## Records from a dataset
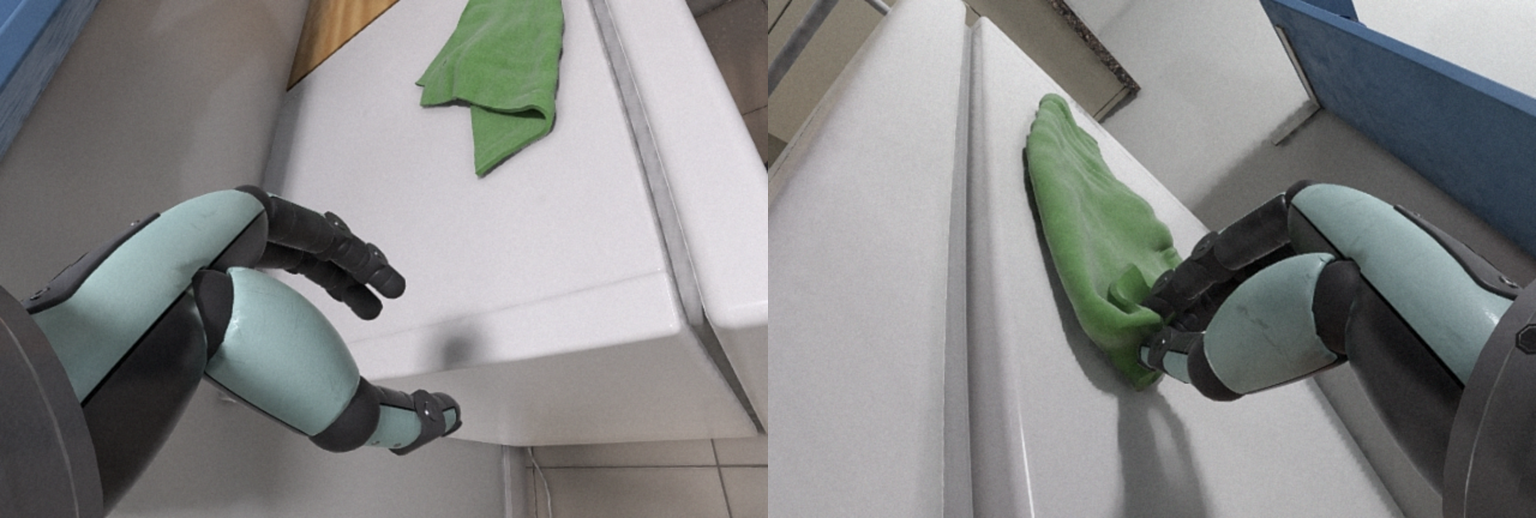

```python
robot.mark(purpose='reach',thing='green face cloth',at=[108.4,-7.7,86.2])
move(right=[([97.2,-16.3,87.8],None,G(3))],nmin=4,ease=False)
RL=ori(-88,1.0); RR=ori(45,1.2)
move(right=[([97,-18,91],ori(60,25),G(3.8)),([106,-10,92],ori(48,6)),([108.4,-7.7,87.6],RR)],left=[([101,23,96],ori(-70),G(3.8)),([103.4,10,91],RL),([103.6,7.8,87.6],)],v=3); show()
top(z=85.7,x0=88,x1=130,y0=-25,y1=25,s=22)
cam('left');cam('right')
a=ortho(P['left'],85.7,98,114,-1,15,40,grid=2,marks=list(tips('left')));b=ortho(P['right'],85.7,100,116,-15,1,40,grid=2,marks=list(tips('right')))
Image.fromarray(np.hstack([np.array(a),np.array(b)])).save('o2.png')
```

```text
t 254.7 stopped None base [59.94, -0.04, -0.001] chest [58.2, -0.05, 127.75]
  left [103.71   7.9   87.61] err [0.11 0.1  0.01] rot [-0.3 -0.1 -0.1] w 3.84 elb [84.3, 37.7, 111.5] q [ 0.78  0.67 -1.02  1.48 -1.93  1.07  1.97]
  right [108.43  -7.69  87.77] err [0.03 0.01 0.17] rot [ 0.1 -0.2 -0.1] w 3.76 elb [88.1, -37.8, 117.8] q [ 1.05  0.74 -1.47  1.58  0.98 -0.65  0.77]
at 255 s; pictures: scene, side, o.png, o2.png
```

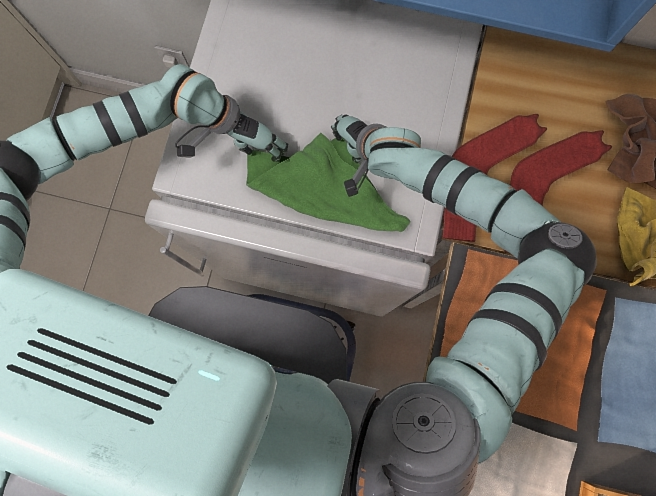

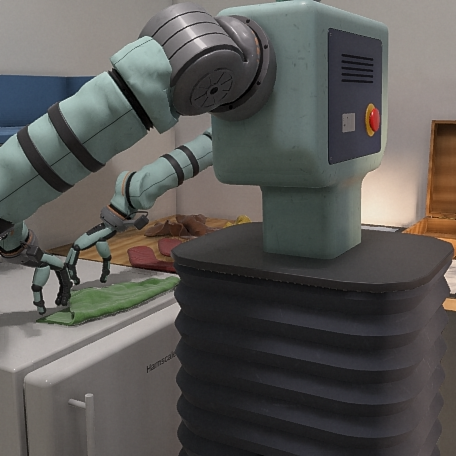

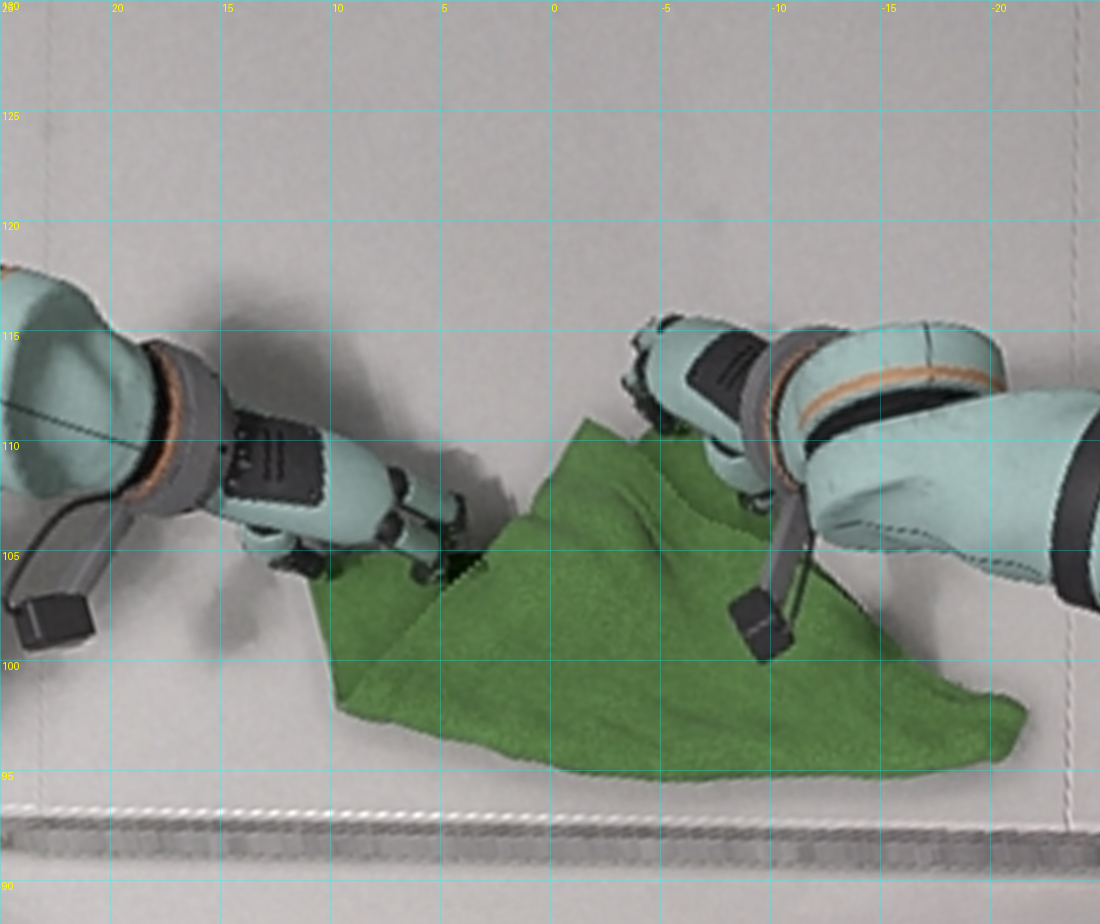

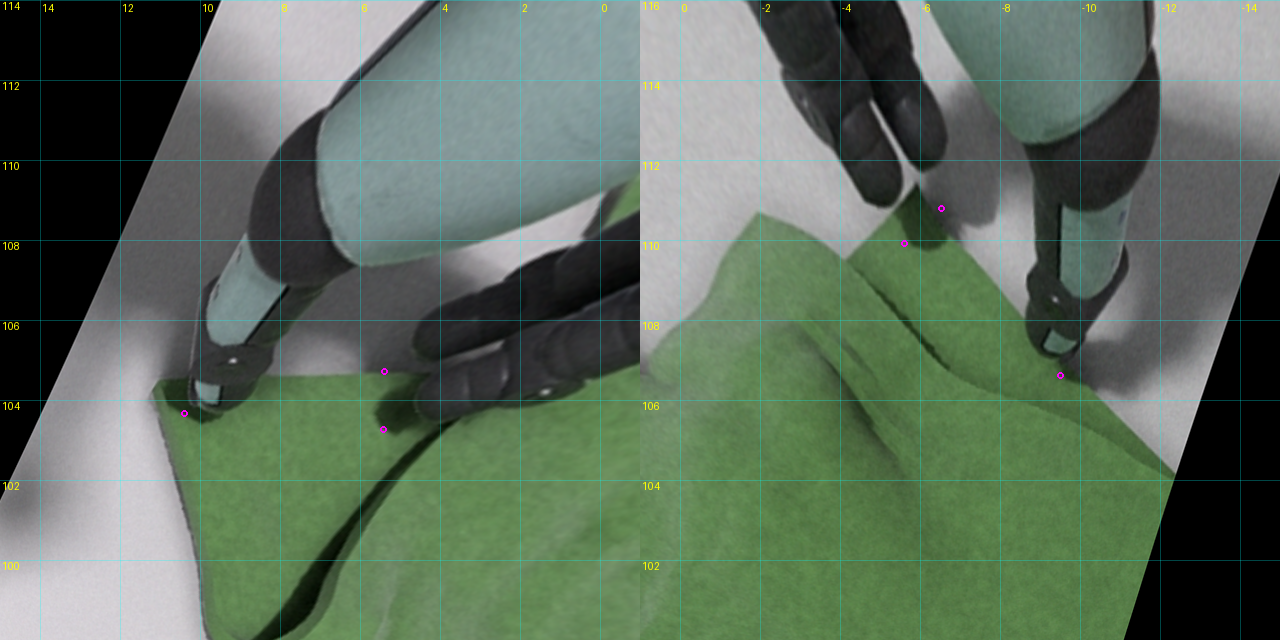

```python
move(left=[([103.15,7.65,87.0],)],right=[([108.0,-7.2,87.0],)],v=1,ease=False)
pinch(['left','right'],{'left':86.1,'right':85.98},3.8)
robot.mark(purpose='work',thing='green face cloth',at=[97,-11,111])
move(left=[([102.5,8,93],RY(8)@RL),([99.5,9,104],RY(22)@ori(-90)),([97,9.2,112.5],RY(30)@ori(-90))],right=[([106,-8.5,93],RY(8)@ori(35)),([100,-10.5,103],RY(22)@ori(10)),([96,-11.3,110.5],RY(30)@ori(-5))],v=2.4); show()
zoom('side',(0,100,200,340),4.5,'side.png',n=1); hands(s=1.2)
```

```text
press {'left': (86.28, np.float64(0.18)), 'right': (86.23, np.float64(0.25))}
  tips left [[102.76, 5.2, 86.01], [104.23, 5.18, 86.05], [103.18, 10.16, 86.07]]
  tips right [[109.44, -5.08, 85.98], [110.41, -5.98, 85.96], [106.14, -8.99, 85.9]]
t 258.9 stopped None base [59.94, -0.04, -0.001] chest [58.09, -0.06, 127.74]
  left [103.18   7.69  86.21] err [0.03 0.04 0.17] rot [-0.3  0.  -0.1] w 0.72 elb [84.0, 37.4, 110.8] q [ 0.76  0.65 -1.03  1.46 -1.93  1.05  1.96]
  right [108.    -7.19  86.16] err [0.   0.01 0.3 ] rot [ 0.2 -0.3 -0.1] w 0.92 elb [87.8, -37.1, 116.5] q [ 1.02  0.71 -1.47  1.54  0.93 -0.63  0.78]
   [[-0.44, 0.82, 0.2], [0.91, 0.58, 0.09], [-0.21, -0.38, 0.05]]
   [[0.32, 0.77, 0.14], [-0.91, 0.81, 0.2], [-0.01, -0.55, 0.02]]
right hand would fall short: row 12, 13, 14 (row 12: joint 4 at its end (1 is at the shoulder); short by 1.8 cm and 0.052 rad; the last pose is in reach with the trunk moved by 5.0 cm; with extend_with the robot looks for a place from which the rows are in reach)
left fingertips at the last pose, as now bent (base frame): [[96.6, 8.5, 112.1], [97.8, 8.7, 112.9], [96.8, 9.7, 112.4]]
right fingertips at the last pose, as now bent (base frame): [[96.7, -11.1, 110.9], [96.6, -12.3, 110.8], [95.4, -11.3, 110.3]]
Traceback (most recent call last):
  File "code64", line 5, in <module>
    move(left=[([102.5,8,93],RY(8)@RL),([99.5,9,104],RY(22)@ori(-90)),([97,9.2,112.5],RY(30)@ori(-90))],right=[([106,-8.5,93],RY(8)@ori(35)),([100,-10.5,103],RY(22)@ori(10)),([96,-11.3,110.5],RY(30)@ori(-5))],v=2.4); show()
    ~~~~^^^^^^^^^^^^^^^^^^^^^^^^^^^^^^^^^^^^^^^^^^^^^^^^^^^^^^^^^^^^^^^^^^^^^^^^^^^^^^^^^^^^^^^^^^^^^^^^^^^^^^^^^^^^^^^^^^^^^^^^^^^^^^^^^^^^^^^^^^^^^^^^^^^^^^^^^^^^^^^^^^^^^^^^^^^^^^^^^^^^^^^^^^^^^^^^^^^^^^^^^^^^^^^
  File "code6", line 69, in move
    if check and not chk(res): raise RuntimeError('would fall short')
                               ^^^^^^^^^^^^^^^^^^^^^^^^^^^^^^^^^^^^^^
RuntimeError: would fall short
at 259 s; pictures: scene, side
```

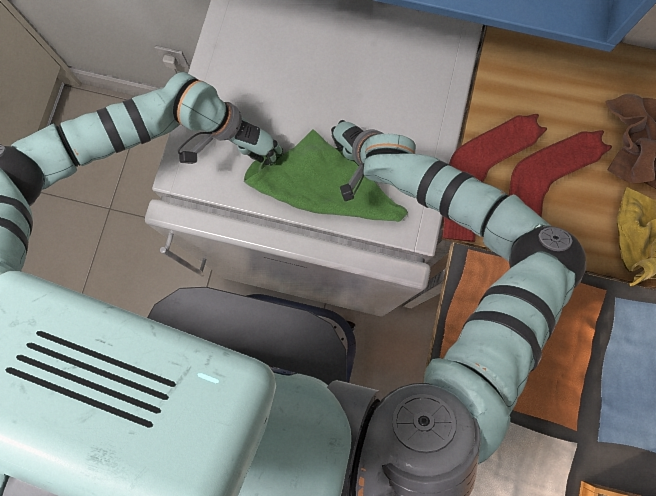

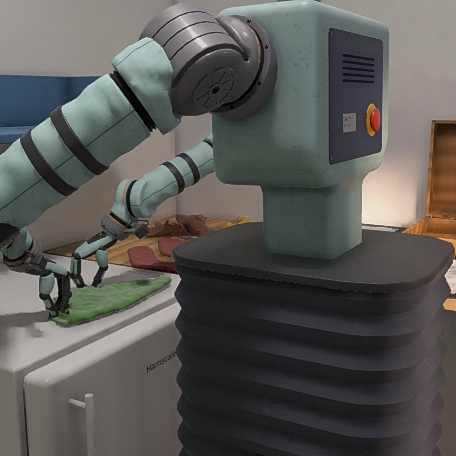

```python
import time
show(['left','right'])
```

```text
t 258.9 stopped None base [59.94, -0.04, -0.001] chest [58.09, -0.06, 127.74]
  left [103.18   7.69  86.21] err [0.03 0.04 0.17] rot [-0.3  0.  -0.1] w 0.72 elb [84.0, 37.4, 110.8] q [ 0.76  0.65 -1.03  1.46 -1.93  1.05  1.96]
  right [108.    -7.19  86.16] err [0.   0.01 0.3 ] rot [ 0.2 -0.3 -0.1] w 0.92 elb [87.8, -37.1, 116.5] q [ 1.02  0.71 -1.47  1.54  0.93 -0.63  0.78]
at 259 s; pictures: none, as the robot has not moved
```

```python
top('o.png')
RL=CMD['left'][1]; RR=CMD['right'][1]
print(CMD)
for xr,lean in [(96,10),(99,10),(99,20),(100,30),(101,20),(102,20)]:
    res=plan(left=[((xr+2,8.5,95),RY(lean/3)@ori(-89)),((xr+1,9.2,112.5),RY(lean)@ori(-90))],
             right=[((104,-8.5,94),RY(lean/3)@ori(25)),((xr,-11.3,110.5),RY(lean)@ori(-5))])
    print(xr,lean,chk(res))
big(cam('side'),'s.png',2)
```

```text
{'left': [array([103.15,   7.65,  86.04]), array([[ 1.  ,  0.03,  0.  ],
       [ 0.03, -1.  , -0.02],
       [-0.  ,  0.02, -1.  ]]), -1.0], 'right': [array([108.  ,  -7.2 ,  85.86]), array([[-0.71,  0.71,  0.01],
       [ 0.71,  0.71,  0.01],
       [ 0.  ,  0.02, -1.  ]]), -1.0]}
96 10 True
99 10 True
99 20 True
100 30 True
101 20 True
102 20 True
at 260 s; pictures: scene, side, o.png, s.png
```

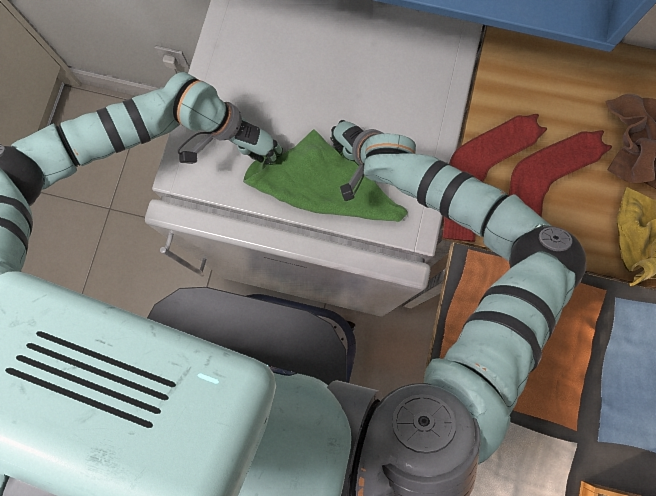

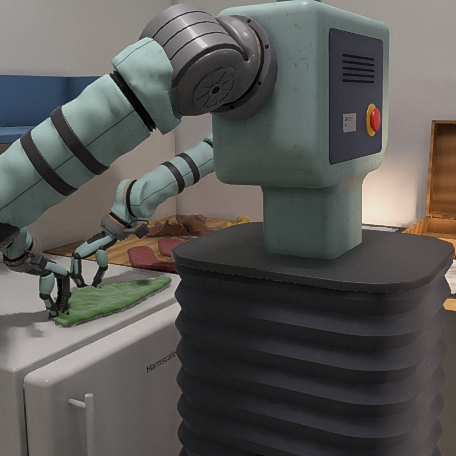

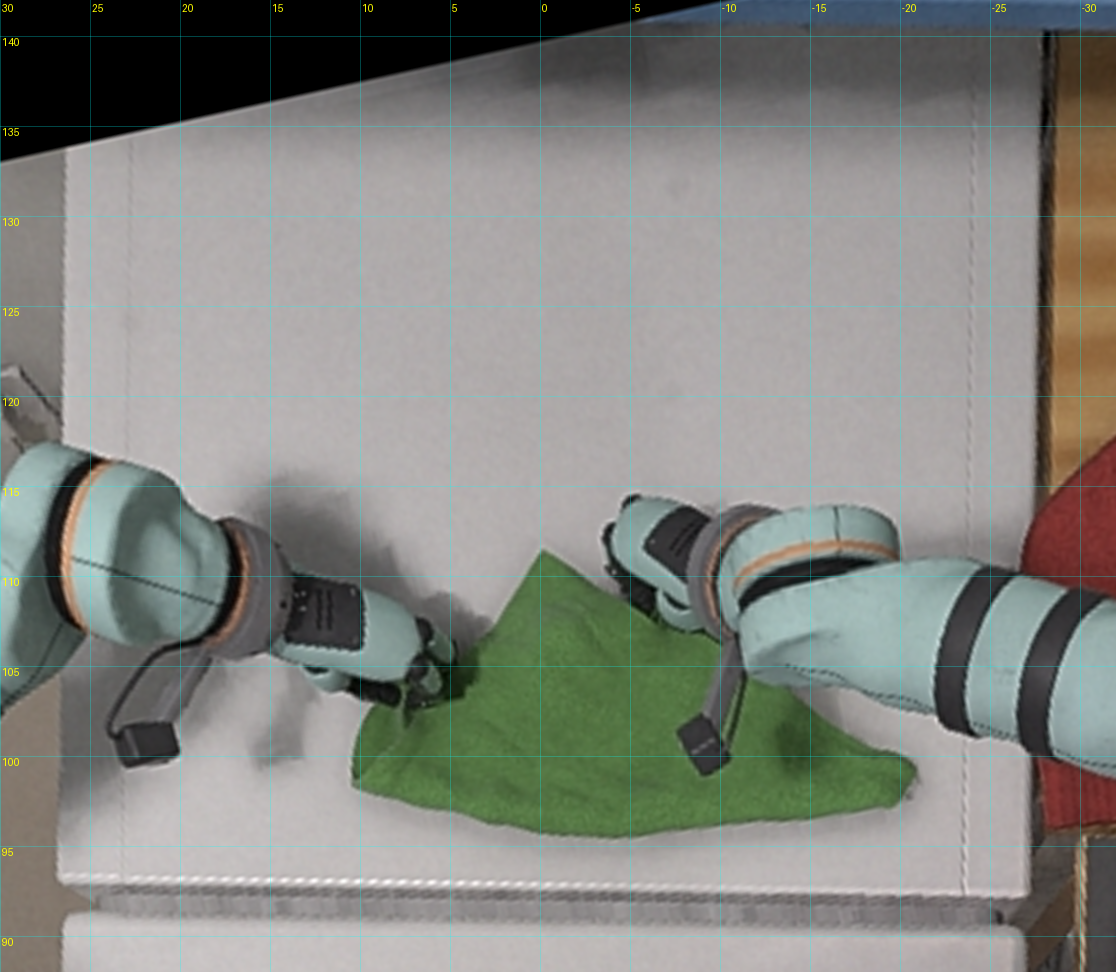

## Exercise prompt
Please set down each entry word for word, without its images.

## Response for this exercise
```python
robot.mark(purpose='reach',thing='green face cloth',at=[108.4,-7.7,86.2])
move(right=[([97.2,-16.3,87.8],None,G(3))],nmin=4,ease=False)
RL=ori(-88,1.0); RR=ori(45,1.2)
move(right=[([97,-18,91],ori(60,25),G(3.8)),([106,-10,92],ori(48,6)),([108.4,-7.7,87.6],RR)],left=[([101,23,96],ori(-70),G(3.8)),([103.4,10,91],RL),([103.6,7.8,87.6],)],v=3); show()
top(z=85.7,x0=88,x1=130,y0=-25,y1=25,s=22)
cam('left');cam('right')
a=ortho(P['left'],85.7,98,114,-1,15,40,grid=2,marks=list(tips('left')));b=ortho(P['right'],85.7,100,116,-15,1,40,grid=2,marks=list(tips('right')))
Image.fromarray(np.hstack([np.array(a),np.array(b)])).save('o2.png')
```

```text
t 254.7 stopped None base [59.94, -0.04, -0.001] chest [58.2, -0.05, 127.75]
  left [103.71   7.9   87.61] err [0.11 0.1  0.01] rot [-0.3 -0.1 -0.1] w 3.84 elb [84.3, 37.7, 111.5] q [ 0.78  0.67 -1.02  1.48 -1.93  1.07  1.97]
  right [108.43  -7.69  87.77] err [0.03 0.01 0.17] rot [ 0.1 -0.2 -0.1] w 3.76 elb [88.1, -37.8, 117.8] q [ 1.05  0.74 -1.47  1.58  0.98 -0.65  0.77]
at 255 s; pictures: scene, side, o.png, o2.png
```





```python
move(left=[([103.15,7.65,87.0],)],right=[([108.0,-7.2,87.0],)],v=1,ease=False)
pinch(['left','right'],{'left':86.1,'right':85.98},3.8)
robot.mark(purpose='work',thing='green face cloth',at=[97,-11,111])
move(left=[([102.5,8,93],RY(8)@RL),([99.5,9,104],RY(22)@ori(-90)),([97,9.2,112.5],RY(30)@ori(-90))],right=[([106,-8.5,93],RY(8)@ori(35)),([100,-10.5,103],RY(22)@ori(10)),([96,-11.3,110.5],RY(30)@ori(-5))],v=2.4); show()
zoom('side',(0,100,200,340),4.5,'side.png',n=1); hands(s=1.2)
```

```text
press {'left': (86.28, np.float64(0.18)), 'right': (86.23, np.float64(0.25))}
  tips left [[102.76, 5.2, 86.01], [104.23, 5.18, 86.05], [103.18, 10.16, 86.07]]
  tips right [[109.44, -5.08, 85.98], [110.41, -5.98, 85.96], [106.14, -8.99, 85.9]]
t 258.9 stopped None base [59.94, -0.04, -0.001] chest [58.09, -0.06, 127.74]
  left [103.18   7.69  86.21] err [0.03 0.04 0.17] rot [-0.3  0.  -0.1] w 0.72 elb [84.0, 37.4, 110.8] q [ 0.76  0.65 -1.03  1.46 -1.93  1.05  1.96]
  right [108.    -7.19  86.16] err [0.   0.01 0.3 ] rot [ 0.2 -0.3 -0.1] w 0.92 elb [87.8, -37.1, 116.5] q [ 1.02  0.71 -1.47  1.54  0.93 -0.63  0.78]
   [[-0.44, 0.82, 0.2], [0.91, 0.58, 0.09], [-0.21, -0.38, 0.05]]
   [[0.32, 0.77, 0.14], [-0.91, 0.81, 0.2], [-0.01, -0.55, 0.02]]
right hand would fall short: row 12, 13, 14 (row 12: joint 4 at its end (1 is at the shoulder); short by 1.8 cm and 0.052 rad; the last pose is in reach with the trunk moved by 5.0 cm; with extend_with the robot looks for a place from which the rows are in reach)
left fingertips at the last pose, as now bent (base frame): [[96.6, 8.5, 112.1], [97.8, 8.7, 112.9], [96.8, 9.7, 112.4]]
right fingertips at the last pose, as now bent (base frame): [[96.7, -11.1, 110.9], [96.6, -12.3, 110.8], [95.4, -11.3, 110.3]]
Traceback (most recent call last):
  File "code64", line 5, in <module>
    move(left=[([102.5,8,93],RY(8)@RL),([99.5,9,104],RY(22)@ori(-90)),([97,9.2,112.5],RY(30)@ori(-90))],right=[([106,-8.5,93],RY(8)@ori(35)),([100,-10.5,103],RY(22)@ori(10)),([96,-11.3,110.5],RY(30)@ori(-5))],v=2.4); show()
    ~~~~^^^^^^^^^^^^^^^^^^^^^^^^^^^^^^^^^^^^^^^^^^^^^^^^^^^^^^^^^^^^^^^^^^^^^^^^^^^^^^^^^^^^^^^^^^^^^^^^^^^^^^^^^^^^^^^^^^^^^^^^^^^^^^^^^^^^^^^^^^^^^^^^^^^^^^^^^^^^^^^^^^^^^^^^^^^^^^^^^^^^^^^^^^^^^^^^^^^^^^^^^^^^^^^
  File "code6", line 69, in move
    if check and not chk(res): raise RuntimeError('would fall short')
                               ^^^^^^^^^^^^^^^^^^^^^^^^^^^^^^^^^^^^^^
RuntimeError: would fall short
at 259 s; pictures: scene, side
```



```python
import time
show(['left','right'])
```

```text
t 258.9 stopped None base [59.94, -0.04, -0.001] chest [58.09, -0.06, 127.74]
  left [103.18   7.69  86.21] err [0.03 0.04 0.17] rot [-0.3  0.  -0.1] w 0.72 elb [84.0, 37.4, 110.8] q [ 0.76  0.65 -1.03  1.46 -1.93  1.05  1.96]
  right [108.    -7.19  86.16] err [0.   0.01 0.3 ] rot [ 0.2 -0.3 -0.1] w 0.92 elb [87.8, -37.1, 116.5] q [ 1.02  0.71 -1.47  1.54  0.93 -0.63  0.78]
at 259 s; pictures: none, as the robot has not moved
```

```python
top('o.png')
RL=CMD['left'][1]; RR=CMD['right'][1]
print(CMD)
for xr,lean in [(96,10),(99,10),(99,20),(100,30),(101,20),(102,20)]:
    res=plan(left=[((xr+2,8.5,95),RY(lean/3)@ori(-89)),((xr+1,9.2,112.5),RY(lean)@ori(-90))],
             right=[((104,-8.5,94),RY(lean/3)@ori(25)),((xr,-11.3,110.5),RY(lean)@ori(-5))])
    print(xr,lean,chk(res))
big(cam('side'),'s.png',2)
```

```text
{'left': [array([103.15,   7.65,  86.04]), array([[ 1.  ,  0.03,  0.  ],
       [ 0.03, -1.  , -0.02],
       [-0.  ,  0.02, -1.  ]]), -1.0], 'right': [array([108.  ,  -7.2 ,  85.86]), array([[-0.71,  0.71,  0.01],
       [ 0.71,  0.71,  0.01],
       [ 0.  ,  0.02, -1.  ]]), -1.0]}
96 10 True
99 10 True
99 20 True
100 30 True
101 20 True
102 20 True
at 260 s; pictures: scene, side, o.png, s.png
```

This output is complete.